Shadow Slave (Terjemah Indo)

Ngarai Menangis - Shadow Slave 1788

Hidup memang seperti itu.

Anda bisa melatih tubuh Anda tanpa kenal lelah untuk mengubahnya menjadi alat yang ulet dan tangguh. Anda bisa berlatih ilmu pedang dan memanah sampai tangan Anda berdarah, mengasah kemampuan pengamatan dan pemikiran analitis Anda, dan menguji diri Anda sendiri melawan lawan yang tak terhitung jumlahnya dalam pertarungan nyata untuk mengubah pengetahuan yang dangkal menjadi pengalaman yang mengakar kuat.

Dan kemudian, Anda masih bisa mati hanya karena nasib buruk.

Rain merasa kesal saat dia jatuh ke dalam jurang yang tak berdasar, dikelilingi oleh longsoran batu yang hancur.

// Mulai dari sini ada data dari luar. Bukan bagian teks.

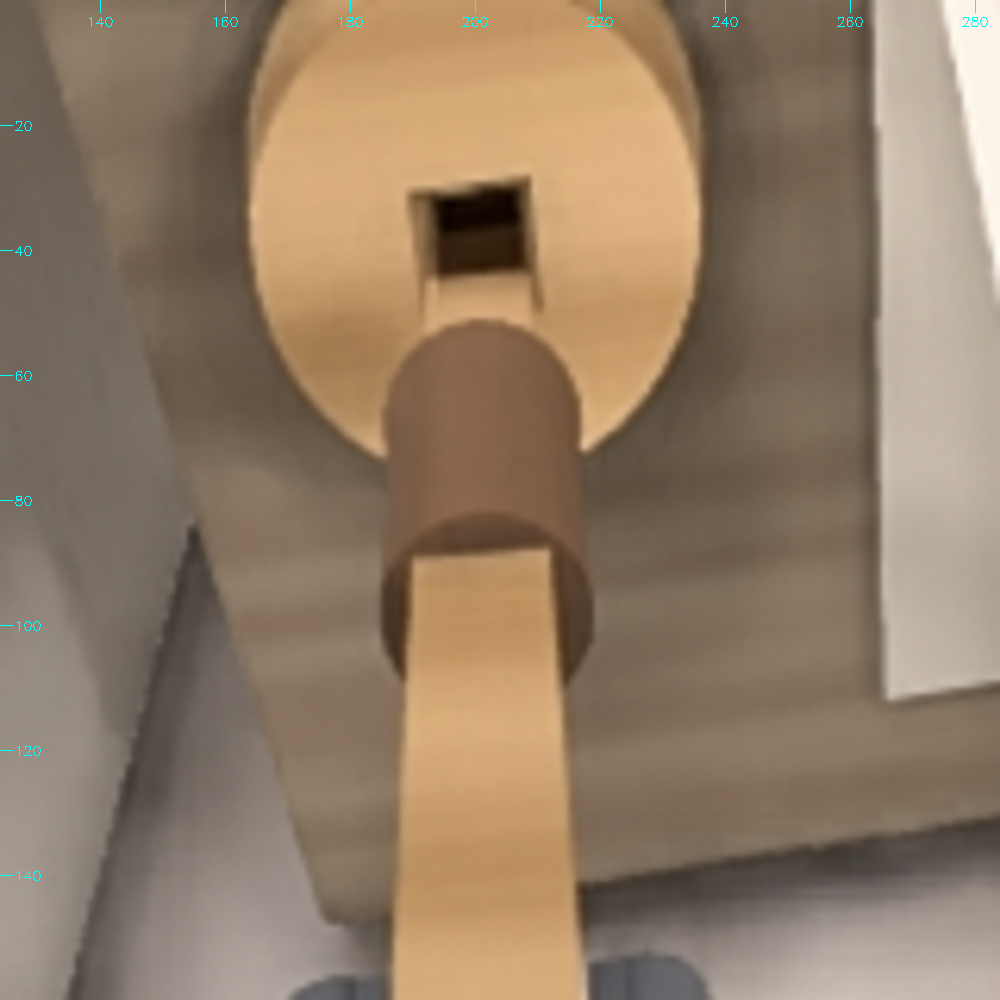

Tapi tidak, itu tidak benar... keadaannya saat ini bukan karena kesialan. Dia yang salah. Dialah yang kurang berhati-hati, kurang tanggap, dan kurang pintar. Semua tanda-tandanya sudah ada di sana - retakan pada batu, kondisi dinding ngarai yang sudah lapuk, kekuatan dahsyat dari pukulan Tyrant. Dia seharusnya menggabungkan dua dan dua.

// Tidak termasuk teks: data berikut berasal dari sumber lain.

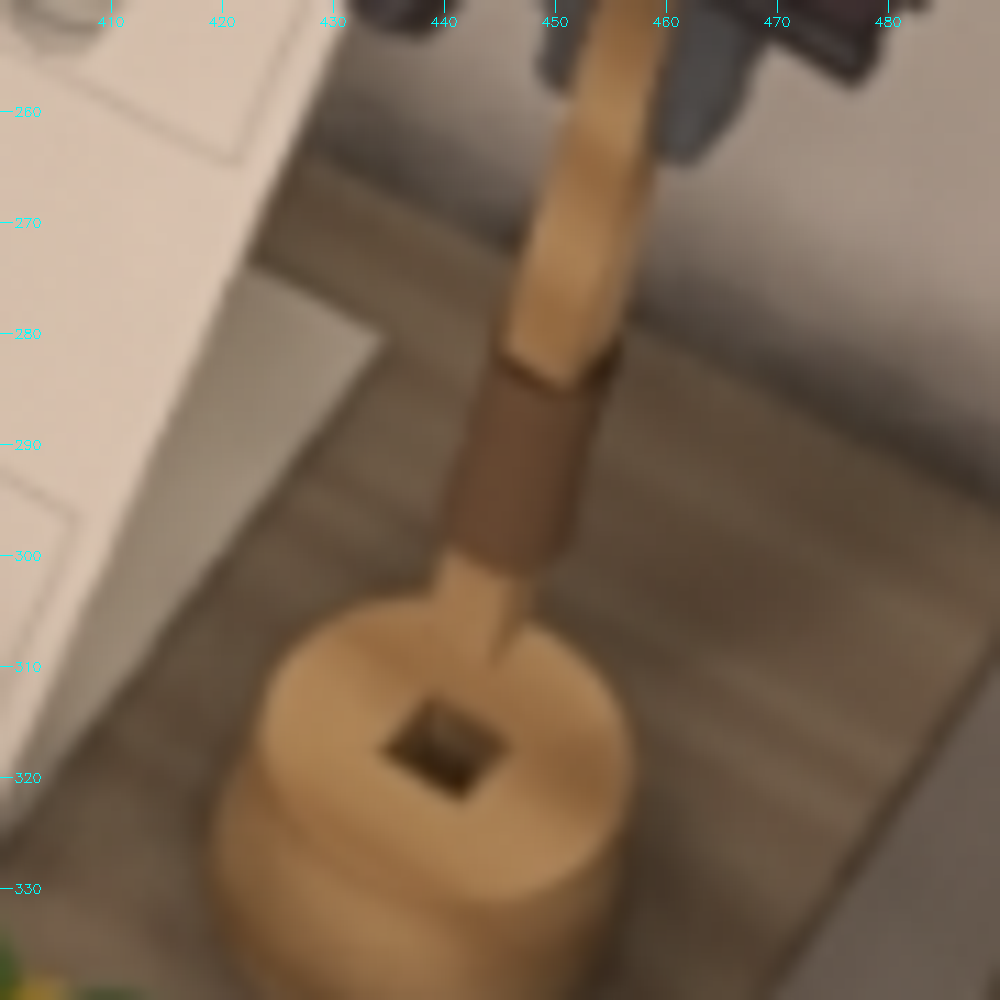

Seharusnya dia bisa melakukan yang lebih baik.

Jadi, Rain tidak bisa menyalahkan siapa-siapa selain dirinya sendiri.

Masih... masih!

Dia marah.

Untuk mati seperti itu, itu benar-benar tidak adil!

Semua pikiran itu melintas di benaknya dalam sekejap. Kemudian, dia mengertakkan gigi dan mencoba memikirkan cara untuk bertahan hidup.

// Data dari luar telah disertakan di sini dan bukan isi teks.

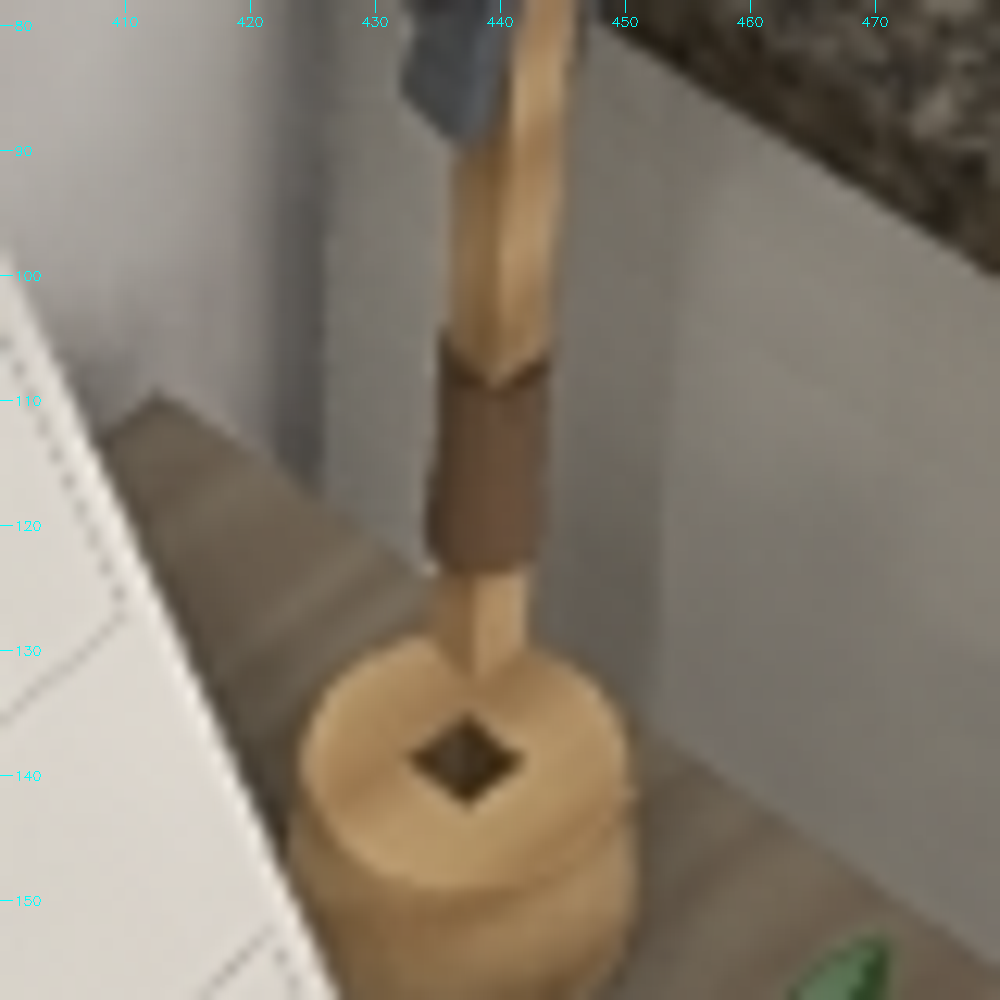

Hal pertama yang harus dilakukan... kejatuhan itu sendiri tidak akan membunuhnya. Dasar ngarai masih jauh, dan dia bisa bertahan hidup dengan memantul dari dindingnya sekali atau dua kali. Ancaman yang paling mengancam adalah batu-batu besar yang berjatuhan - batu-batu itu sangat besar dan cukup berat untuk membuat Rain menjadi serabi, atau setidaknya menghancurkan tengkoraknya.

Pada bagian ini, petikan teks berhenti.